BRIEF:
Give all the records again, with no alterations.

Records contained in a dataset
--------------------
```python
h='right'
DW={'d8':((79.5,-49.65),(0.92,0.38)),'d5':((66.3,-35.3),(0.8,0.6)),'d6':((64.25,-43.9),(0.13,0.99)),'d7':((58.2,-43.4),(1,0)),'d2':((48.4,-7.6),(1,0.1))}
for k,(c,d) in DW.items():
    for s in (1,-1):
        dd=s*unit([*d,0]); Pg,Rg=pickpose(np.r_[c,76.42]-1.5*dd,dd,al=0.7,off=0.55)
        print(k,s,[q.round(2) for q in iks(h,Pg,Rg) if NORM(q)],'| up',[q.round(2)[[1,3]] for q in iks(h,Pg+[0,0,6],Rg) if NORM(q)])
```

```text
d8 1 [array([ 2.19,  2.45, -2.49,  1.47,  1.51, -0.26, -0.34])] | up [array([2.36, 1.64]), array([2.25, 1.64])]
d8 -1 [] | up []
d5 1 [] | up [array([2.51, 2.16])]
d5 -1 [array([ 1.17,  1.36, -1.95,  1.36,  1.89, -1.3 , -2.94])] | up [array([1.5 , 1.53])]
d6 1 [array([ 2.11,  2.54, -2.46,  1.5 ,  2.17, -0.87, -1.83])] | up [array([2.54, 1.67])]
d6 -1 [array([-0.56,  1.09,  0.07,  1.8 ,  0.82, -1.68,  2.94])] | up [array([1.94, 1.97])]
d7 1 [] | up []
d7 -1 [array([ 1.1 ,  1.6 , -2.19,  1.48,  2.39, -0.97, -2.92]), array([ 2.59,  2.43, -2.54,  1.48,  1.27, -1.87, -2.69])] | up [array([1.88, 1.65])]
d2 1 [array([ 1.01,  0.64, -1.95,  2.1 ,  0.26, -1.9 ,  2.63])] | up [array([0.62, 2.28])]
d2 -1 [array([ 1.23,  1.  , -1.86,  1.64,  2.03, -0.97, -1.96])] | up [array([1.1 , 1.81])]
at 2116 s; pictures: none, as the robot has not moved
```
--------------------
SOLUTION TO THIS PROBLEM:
```python
h='right'
DW={'d8':((79.5,-49.65),(0.92,0.38)),'d5':((66.3,-35.3),(0.8,0.6)),'d6':((64.25,-43.9),(0.13,0.99)),'d7':((58.2,-43.4),(1,0)),'d2':((48.4,-7.6),(1,0.1))}
for k,(c,d) in DW.items():
    for s in (1,-1):
        dd=s*unit([*d,0]); Pg,Rg=pickpose(np.r_[c,76.42]-1.5*dd,dd,al=0.7,off=0.55)
        print(k,s,[q.round(2) for q in iks(h,Pg,Rg) if NORM(q)],'| up',[q.round(2)[[1,3]] for q in iks(h,Pg+[0,0,6],Rg) if NORM(q)])
```

```text
d8 1 [array([ 2.19,  2.45, -2.49,  1.47,  1.51, -0.26, -0.34])] | up [array([2.36, 1.64]), array([2.25, 1.64])]
d8 -1 [] | up []
d5 1 [] | up [array([2.51, 2.16])]
d5 -1 [array([ 1.17,  1.36, -1.95,  1.36,  1.89, -1.3 , -2.94])] | up [array([1.5 , 1.53])]
d6 1 [array([ 2.11,  2.54, -2.46,  1.5 ,  2.17, -0.87, -1.83])] | up [array([2.54, 1.67])]
d6 -1 [array([-0.56,  1.09,  0.07,  1.8 ,  0.82, -1.68,  2.94])] | up [array([1.94, 1.97])]
d7 1 [] | up []
d7 -1 [array([ 1.1 ,  1.6 , -2.19,  1.48,  2.39, -0.97, -2.92]), array([ 2.59,  2.43, -2.54,  1.48,  1.27, -1.87, -2.69])] | up [array([1.88, 1.65])]
d2 1 [array([ 1.01,  0.64, -1.95,  2.1 ,  0.26, -1.9 ,  2.63])] | up [array([0.62, 2.28])]
d2 -1 [array([ 1.23,  1.  , -1.86,  1.64,  2.03, -0.97, -1.96])] | up [array([1.1 , 1.81])]
at 2116 s; pictures: none, as the robot has not moved
```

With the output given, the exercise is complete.